Убили его, впрочем, не за то, что он распространял гадкие слухи про важного государственного чиновника, а совсем из-за другого косяка — стукнули железной трубой по голове в собственном подъезде.
Никогда не относил себя к друзьям детей. Врать не буду, рассказ об украденных витаминах не вызвал во мне особых эмоций ни сразу, ни после. И операция сама по себе стандартная, и приз на фоне прочих достижений на ниве народного хозяйства не особенно впечатляет. И про Яблокова с его племянником я давно знал.
Если мы живем в стране воров, значит, это кому-нибудь нужно. Но если ты вор, то хотя бы молчи и не лезь в телевизор со своей морковкой, не строй из себя героя сельскохозяйственного труда. И самое главное, не проявляй заботу о трудящихся. Слава богу, он в том интервью про детей ничего не сказал, как он о них заботится. Не потому не сказал, что ощутил приступ совести, а потому, что разговор не зашел. А с совестью они отлично ладят.
— И какой у Яблокова интерес тебя слушать?
— Чтобы все знать… Видишь ли, это же довольно дорогостоящее мероприятие — слушать. А ему средства вполне позволяют. Он же здесь не один год собирается воровать, а для этого за конъюнктурой нужно следить.

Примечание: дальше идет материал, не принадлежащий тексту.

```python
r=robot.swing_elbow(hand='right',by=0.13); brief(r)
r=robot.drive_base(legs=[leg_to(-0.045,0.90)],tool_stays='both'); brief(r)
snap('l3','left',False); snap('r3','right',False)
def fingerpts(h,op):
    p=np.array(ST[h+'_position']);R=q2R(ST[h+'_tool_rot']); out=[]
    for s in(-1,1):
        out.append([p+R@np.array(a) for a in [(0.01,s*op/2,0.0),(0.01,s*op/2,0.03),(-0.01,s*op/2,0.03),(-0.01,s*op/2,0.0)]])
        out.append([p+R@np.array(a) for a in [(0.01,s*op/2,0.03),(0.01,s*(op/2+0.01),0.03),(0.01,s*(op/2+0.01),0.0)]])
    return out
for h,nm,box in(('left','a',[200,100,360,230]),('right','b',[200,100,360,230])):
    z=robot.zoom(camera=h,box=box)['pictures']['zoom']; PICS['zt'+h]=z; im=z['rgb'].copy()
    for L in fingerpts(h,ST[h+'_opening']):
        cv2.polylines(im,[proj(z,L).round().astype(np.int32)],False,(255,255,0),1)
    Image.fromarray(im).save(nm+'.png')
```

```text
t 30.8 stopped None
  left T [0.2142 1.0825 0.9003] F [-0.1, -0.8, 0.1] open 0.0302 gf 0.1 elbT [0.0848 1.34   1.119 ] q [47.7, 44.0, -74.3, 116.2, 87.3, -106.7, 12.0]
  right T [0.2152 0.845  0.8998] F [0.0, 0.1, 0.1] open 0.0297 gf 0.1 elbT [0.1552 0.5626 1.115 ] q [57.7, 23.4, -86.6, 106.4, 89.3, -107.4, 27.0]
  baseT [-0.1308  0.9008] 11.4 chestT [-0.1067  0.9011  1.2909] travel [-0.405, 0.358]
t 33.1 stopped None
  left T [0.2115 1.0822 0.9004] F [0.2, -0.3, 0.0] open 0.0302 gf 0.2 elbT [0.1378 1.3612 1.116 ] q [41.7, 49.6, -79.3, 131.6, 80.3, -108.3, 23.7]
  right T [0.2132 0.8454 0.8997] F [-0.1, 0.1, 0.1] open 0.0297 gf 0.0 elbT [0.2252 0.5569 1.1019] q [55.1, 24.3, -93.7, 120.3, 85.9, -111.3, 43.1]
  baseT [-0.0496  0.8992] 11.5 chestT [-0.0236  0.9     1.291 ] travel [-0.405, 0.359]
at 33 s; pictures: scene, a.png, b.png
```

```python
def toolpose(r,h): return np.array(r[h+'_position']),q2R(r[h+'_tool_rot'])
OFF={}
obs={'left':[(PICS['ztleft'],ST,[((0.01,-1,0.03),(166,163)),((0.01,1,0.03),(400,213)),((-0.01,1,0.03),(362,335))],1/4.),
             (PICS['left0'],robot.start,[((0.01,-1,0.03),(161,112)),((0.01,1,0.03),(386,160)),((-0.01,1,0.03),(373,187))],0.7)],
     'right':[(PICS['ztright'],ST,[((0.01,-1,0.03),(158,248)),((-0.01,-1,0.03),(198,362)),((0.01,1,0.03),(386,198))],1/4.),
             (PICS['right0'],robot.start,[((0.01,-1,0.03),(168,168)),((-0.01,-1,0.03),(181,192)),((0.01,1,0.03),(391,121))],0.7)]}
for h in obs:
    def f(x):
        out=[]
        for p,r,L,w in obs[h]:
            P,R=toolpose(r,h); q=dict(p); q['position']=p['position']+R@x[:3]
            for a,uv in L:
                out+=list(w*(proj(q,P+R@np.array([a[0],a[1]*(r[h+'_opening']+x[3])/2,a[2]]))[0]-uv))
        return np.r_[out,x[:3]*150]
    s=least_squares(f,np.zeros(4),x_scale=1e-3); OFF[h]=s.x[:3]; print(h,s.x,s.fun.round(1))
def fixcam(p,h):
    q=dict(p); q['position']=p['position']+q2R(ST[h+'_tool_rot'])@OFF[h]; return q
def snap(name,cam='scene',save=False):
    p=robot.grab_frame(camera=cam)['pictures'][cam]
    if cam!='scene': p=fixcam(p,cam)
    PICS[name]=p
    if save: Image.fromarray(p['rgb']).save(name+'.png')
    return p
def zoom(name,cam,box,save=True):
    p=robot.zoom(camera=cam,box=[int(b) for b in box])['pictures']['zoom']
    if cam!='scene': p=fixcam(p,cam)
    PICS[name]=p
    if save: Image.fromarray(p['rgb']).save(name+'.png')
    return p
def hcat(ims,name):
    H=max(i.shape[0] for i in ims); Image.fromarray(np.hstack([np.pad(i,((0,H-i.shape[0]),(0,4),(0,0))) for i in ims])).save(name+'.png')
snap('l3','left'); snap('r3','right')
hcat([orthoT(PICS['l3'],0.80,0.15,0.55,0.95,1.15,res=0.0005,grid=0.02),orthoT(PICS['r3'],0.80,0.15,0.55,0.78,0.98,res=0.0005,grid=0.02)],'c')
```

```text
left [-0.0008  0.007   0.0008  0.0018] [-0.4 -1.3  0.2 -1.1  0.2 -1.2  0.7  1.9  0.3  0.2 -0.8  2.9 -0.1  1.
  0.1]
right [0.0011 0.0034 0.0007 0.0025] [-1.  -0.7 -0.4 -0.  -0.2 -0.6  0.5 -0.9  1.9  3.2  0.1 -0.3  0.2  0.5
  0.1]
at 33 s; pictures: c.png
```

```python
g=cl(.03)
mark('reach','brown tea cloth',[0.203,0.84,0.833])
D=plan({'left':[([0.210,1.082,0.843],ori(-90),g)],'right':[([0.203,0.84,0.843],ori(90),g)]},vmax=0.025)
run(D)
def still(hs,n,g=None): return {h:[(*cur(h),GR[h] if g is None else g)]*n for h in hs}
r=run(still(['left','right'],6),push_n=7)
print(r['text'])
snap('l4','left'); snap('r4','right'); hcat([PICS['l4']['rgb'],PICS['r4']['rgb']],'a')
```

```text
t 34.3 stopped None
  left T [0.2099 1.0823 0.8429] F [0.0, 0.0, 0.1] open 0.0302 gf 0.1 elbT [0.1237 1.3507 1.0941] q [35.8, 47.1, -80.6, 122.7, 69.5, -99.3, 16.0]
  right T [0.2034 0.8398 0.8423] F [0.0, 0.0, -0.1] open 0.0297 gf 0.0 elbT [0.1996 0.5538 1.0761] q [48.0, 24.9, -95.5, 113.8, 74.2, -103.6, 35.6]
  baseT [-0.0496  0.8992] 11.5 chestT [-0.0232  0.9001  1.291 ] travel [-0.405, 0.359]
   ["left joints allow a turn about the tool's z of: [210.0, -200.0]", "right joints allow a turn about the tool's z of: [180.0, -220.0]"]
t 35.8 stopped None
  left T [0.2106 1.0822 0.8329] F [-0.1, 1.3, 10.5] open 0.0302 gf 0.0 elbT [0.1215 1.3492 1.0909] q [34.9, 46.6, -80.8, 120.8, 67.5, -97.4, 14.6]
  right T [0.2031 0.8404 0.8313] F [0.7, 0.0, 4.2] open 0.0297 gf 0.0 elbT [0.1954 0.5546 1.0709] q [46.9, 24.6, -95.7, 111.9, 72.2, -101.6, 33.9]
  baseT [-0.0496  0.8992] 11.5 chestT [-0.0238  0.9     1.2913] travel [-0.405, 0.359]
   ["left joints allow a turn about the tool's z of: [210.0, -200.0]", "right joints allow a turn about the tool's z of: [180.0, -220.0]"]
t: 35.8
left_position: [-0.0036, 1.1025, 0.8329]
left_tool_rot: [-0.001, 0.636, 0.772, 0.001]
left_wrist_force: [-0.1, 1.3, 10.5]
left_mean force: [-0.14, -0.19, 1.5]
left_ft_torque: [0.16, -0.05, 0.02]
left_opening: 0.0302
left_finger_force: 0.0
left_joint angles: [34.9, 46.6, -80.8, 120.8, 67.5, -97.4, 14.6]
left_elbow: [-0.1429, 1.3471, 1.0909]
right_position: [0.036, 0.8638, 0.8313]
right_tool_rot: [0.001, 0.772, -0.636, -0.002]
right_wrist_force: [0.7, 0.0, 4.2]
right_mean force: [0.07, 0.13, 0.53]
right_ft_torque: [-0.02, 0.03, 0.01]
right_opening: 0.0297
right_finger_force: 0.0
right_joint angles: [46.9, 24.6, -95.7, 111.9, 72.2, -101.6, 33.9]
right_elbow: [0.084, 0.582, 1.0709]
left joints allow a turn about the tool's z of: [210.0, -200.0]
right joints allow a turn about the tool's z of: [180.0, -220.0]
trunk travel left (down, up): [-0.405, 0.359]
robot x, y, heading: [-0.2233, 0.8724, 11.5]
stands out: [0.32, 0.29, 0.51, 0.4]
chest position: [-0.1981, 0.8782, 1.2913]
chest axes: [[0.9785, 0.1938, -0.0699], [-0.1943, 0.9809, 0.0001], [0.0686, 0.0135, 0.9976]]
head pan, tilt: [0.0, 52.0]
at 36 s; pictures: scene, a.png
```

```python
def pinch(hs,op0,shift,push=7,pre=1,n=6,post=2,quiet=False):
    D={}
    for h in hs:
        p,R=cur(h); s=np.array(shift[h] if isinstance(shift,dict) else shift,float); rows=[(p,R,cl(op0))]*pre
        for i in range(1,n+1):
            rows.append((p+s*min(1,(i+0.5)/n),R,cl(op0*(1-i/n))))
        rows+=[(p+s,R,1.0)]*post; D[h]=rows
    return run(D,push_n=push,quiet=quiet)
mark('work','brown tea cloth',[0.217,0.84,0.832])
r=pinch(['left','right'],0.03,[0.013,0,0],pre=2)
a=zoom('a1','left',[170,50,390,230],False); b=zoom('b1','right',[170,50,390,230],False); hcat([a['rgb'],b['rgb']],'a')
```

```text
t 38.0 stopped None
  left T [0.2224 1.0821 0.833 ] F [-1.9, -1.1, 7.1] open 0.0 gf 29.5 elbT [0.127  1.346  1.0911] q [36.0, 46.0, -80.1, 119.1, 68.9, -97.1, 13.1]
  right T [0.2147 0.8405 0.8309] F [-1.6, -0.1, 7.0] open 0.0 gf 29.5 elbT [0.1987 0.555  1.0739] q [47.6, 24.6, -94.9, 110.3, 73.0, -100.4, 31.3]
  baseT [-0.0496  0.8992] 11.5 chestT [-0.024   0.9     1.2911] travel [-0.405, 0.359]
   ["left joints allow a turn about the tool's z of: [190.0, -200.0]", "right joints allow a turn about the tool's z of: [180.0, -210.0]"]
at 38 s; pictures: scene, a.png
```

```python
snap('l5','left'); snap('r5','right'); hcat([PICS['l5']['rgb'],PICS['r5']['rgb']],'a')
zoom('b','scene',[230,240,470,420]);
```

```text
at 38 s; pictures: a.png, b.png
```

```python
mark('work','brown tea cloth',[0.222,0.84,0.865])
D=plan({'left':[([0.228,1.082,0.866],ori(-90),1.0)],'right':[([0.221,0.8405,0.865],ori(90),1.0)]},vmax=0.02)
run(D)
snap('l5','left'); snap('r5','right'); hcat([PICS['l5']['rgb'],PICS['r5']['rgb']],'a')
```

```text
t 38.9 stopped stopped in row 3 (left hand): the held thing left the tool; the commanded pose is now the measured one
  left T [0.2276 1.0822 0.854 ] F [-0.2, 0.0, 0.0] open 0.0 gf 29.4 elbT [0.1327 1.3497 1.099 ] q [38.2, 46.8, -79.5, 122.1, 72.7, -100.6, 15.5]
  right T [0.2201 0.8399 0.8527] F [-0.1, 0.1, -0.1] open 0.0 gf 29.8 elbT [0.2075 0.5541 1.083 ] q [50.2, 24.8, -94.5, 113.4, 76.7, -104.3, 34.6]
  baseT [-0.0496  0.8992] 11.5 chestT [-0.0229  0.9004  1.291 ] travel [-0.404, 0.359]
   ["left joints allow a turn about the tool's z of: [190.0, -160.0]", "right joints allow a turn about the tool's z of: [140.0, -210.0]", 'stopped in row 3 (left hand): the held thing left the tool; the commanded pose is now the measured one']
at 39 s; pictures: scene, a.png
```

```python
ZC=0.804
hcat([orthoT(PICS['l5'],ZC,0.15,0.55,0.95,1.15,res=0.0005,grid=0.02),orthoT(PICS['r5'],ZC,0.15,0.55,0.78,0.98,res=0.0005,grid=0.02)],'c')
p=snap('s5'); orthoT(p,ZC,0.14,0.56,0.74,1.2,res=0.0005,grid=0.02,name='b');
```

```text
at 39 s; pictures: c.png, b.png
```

— Не особенно убедительный мотив. Что ему конкретно от тебя нужно? Да ты не темни. Может статься, нас с тобой в один гроб спрячуг, будем лежать, как близнецы-братья, только тогда уже поздно будет делиться секретами.
— Да мало ли что конкретно, — неохотно протянул Терехин, косясь на Кристину и даже слегка розовея бледными щеками. — Ну, например, чьи у меня деньги? Лебедевские или от алюминиевой мафии?
— Лебедевские — это, в смысле, Лебедь из Красноярска?
— Ага.
— И большие деньги?
— Да ну, какие там деньги? Это же я так, для примера…
Я вспомнил куриные котлеты с шампанским на сто персон и счел за лучшее сменить тему.
— А к графитовому заводу Яблоков какое имеет отношение?
— Тоже проблема… Скажем так, отношение имеет, и, возможное дело, долю. Но теоретически ему незачем убивать директора. Теоретически это его директор. Я правда деталей не знаю. Сам знаешь, бизнес — штука запутанная. Может, и есть у него интерес…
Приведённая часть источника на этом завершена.